Thermal springs
With thermal water ranging from 65 °C to more than 70 °C, Wiesbaden is the "hottest" place in Hesse and only one of a few others with a similar water temperature in Germany and its neighboring countries. The thermal water is mainly contained in the 47 m to 125 m deep Kochbrunnen, Salmquelle, Adlerquelle and Schützenhofquelle wells. The somewhat remote Faulbrunnen also contains thermal water, but is not warm enough to be called a "thermal spring". There are also around 20 shallow thermal springs, but these are generally located on private land and are not accessible. Of these, only the Bäckerbrunnen, which used to be fed by several shallow springs but has been supplied with mixed thermal water since the 1930s, is accessible. In August 2011, the Drei-Lilien spring, which had been neglected for a long time, was reopened to the public following its restoration.
The main springs are located on a line running north-northeast. However, there is no continuous fissure zone as previously assumed by geologists. As a rule, each of these springs is accompanied by weaker secondary springs (satellites), all of which are shallow and unused. In the south-eastern undercurrent of the large thermal springs, which are also known as primary springs, are the aforementioned shallow thermal springs, whose water is diluted by "normal" groundwater.
A total of 26 thermal springs are known in Wiesbaden. Their total discharge is around 23 l/sec (2 million liters/day). Their solution content, mainly common salt, amounts to 14 to 17 tons/day. Drillings for various construction projects in the spring district, but also far away in the Rambach valley at the Blumenwiese, have shown that in addition to the fissures where the large thermal springs come to light, there must be other fissure zones containing thermal water that have not yet been investigated in detail.
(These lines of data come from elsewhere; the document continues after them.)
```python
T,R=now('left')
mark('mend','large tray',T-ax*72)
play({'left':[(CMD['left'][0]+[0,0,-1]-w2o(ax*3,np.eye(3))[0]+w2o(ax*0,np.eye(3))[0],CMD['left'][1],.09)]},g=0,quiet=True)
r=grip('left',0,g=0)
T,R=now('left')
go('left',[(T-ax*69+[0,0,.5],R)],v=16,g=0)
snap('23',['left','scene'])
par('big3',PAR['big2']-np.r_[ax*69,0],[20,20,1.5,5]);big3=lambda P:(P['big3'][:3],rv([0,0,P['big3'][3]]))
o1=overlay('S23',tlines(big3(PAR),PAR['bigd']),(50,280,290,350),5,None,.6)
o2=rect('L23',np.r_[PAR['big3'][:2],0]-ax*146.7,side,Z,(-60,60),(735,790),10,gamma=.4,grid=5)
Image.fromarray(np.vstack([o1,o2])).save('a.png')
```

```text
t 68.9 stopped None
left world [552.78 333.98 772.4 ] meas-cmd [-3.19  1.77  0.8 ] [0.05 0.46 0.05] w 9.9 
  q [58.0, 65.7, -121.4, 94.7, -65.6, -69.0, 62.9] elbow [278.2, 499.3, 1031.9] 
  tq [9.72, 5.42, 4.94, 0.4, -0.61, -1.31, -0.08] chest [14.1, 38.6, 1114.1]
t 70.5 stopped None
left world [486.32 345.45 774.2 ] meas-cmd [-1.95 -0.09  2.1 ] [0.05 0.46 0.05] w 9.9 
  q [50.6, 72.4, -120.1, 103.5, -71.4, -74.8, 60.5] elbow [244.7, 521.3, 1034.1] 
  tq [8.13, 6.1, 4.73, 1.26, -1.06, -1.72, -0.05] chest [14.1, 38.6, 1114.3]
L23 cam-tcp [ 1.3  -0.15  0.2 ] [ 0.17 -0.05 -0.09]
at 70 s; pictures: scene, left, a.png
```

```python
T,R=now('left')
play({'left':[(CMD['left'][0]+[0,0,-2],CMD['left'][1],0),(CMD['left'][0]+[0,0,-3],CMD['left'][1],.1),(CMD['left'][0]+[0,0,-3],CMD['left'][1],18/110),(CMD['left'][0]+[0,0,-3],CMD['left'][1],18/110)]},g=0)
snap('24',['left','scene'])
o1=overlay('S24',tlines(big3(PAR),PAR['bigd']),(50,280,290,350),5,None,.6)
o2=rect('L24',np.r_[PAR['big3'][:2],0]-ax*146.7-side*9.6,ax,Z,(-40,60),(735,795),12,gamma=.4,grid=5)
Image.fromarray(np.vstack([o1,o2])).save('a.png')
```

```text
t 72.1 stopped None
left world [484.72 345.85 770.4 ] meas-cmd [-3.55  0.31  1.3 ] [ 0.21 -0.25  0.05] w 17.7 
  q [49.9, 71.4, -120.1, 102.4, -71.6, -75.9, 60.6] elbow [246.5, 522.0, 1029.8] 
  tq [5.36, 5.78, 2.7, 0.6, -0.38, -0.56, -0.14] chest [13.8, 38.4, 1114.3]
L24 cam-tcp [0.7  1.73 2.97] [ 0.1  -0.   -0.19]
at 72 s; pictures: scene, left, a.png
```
Various researchers have expressed different opinions about the origin of the thermal water containing common salt. One opinion was that the saline water came from the Hessian-Thuringian salt deposits around Werra and Fulda and from there it should have traveled in a north-easterly direction under the Vogelsberg to the edge of the Taunus.
Plate tectonics, which has been recognized since the 1970s, provides a key to a better understanding. Wiesbaden lies at the northern end of the Upper Rhine Graben, which is a continental rift zone. Its edges still diverge by millimeters per year. As a result, new deep cracks are constantly forming as migration routes for the thermal water, which brings its temperature from the geothermal depths. While the temperature outside the Upper Rhine Graben increases by an average of 3 °C for every 100 m of depth, the geothermal temperature gradient in the graben is 4-6 °C/100 m. To reach 70 °C, it requires a depth of at least 2,000 m, as the thermal water releases heat into the environment as it rises. However, outside of rift zones, there are generally no open fissures at this depth that can absorb and transfer the large quantities of water that reach the surface in Wiesbaden. Only in a rift zone do new open fissures constantly form as the plates move apart, even at the required depth. The thermal water can therefore only flow in from the south with the rift zone, but encounters resistance when it reaches the Taunus and is forced to rise to the surface.
Thermal water also rises to the earth's surface in other places as the open fissures at the edge of the Taunus fade (e.g. Assmannshausen, Kiedrich, Bad Soden am Taunus, Bad Homburg, Bad Nauheim), but the temperature drops rapidly to the west and east of Wiesbaden. It is therefore assumed that the Wiesbaden thermal water deposits represent the center of the still expanding rift zone. The inflow of thermal water from the south also explains the enrichment with salts. For many years, they were mined at depths of 500-800 m in southern Baden and Alsace and at depths of 1,600-1,800 m in the Bruchsal-Worms area. The water, which is mainly enriched with common salt (sodium chloride), is specifically heavier than the overlying fresh water, which is supplemented by precipitation, and sinks into the depths as far as is possible in open fissures.
However, there are now also other interpretations of the occurrence of saline hot water that do not require salt deposits or the rift zone of the Upper Rhine Graben. In deep boreholes up to 9 km in granites or gneisses, it was found that at this depth the rocks are not as dense as was always assumed and therefore hot hydrothermal solutions of 150 °C and more can circulate. These are extremely salty, the salts result from the transformation of minerals in contact with the hot water. The table salt content is not the highest of the spas on the edge of the Taunus in Wiesbaden. Here it is Bad Soden, Bad Homburg and above all Bad Nauheim that have significantly higher salt contents in their thermal waters and also operated prehistoric salt extraction.
Literature
Czysz, Walter: Vom Römerbad zur Weltkurstadt, Geschichte der Wiesbadener heißen Quellen und Bäder, Wiesbaden 2000 (Schriften des Stadtarchivs Wiesbaden 7).
Michels, Franz: The Wiesbaden mineral springs. In: Jahrbuch Verein f. Naturkunde 98/1966 [pp. 17-54].
Stengel-Rutkowski, Witigo: Hydrogeological guide to the saline thermal springs of Wiesbaden. Ed.: Nassauischer Verein für Naturkunde, Wiesbaden 2009.